When we think about scientific discoveries, we often imagine scientists in lab coats conducting experiments. While this has long been the norm, recent advances in robotics and artificial intelligence (AI) are rapidly shifting the landscape. A new and emerging field known as autonomous or “self-driving” laboratories is challenging the conventional idea of experimentation. Like self-driving cars, which operate with little human intervention, self-driving labs are designed to run experimental protocols, fast-track scientific discoveries, and generate rigorous, reliable data.

A Brief Human-Machine History

However, automation is not a new concept. Since early human history, we have created and engineered tools to perform tasks more efficiently. As early as ancient Egypt, mechanical statues have been documented as early forms of automation , with the purpose of imitating life. These innovations laid the groundwork for mechanical principles and the foundation of labor automation.

In the United States, modern industrial manufacturing was revolutionized in the early 20th century by the Ford Motor Company.
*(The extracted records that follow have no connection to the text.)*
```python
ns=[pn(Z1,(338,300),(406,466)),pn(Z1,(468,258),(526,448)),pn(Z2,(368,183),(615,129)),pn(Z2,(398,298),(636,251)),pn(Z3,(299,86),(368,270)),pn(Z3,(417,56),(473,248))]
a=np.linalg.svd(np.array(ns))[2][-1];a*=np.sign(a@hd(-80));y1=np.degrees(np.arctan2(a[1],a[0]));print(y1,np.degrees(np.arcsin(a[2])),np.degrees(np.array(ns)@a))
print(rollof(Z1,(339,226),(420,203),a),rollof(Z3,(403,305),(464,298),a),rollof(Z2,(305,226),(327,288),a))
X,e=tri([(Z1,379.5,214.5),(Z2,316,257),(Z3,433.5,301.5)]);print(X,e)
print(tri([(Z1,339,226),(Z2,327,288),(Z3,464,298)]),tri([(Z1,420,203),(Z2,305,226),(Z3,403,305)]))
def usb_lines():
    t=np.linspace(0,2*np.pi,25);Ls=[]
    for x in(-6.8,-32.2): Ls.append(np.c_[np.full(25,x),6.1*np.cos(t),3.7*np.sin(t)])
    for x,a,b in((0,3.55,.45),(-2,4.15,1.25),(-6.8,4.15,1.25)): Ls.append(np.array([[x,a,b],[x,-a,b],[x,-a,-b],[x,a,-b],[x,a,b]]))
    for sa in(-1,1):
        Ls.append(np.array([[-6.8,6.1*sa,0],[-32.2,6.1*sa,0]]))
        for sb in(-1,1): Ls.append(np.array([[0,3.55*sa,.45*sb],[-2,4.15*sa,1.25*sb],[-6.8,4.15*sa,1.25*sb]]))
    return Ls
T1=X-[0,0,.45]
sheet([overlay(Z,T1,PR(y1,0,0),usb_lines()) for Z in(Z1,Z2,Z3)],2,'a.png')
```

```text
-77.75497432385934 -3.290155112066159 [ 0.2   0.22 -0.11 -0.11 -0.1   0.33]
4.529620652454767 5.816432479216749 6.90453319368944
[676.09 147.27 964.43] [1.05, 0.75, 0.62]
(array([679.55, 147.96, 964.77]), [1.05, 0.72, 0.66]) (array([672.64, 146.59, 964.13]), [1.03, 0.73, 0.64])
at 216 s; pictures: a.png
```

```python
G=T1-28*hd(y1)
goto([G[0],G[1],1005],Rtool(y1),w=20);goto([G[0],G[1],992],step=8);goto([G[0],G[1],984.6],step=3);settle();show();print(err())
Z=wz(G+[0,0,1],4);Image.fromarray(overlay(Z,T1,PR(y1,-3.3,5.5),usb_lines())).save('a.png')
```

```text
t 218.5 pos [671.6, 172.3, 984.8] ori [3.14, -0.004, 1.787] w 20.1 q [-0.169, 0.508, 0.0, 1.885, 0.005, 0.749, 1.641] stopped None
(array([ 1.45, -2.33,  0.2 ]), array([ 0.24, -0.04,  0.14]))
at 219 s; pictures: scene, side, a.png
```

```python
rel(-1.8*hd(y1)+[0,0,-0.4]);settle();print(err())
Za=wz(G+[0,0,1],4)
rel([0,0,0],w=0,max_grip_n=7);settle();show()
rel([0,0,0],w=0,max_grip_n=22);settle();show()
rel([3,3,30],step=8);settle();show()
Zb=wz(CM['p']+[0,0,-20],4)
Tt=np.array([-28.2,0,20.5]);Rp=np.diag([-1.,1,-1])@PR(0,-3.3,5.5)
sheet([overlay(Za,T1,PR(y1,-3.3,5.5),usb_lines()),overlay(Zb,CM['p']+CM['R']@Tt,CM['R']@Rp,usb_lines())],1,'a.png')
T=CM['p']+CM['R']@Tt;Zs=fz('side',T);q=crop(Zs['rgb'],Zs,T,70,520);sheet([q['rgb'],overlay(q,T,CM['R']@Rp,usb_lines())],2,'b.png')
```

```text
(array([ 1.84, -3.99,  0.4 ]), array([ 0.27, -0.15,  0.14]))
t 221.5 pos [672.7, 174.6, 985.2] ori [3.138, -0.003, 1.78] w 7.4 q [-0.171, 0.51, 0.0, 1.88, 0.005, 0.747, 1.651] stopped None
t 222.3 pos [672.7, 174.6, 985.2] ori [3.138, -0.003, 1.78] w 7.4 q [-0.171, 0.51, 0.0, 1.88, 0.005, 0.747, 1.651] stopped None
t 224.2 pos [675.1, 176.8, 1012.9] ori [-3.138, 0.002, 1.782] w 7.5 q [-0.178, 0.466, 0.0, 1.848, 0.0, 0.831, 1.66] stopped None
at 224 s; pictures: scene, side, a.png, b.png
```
In 1946, Delmar S. Harder (1892–1973), Vice President for Manufacturing at Ford, introduced the term “automation” to describe the integration of automatic machines into a system of production processes aimed at reducing and simplifying labor through mechanized systems. History shows that human-machine interaction is rooted in curiosity and problem-solving and continues to evolve. Over time, the concept of automation has expanded beyond manufacturing to fields like pharmaceuticals, computing, and laboratory science. This technological evolution drives today’s vision for autonomous laboratories.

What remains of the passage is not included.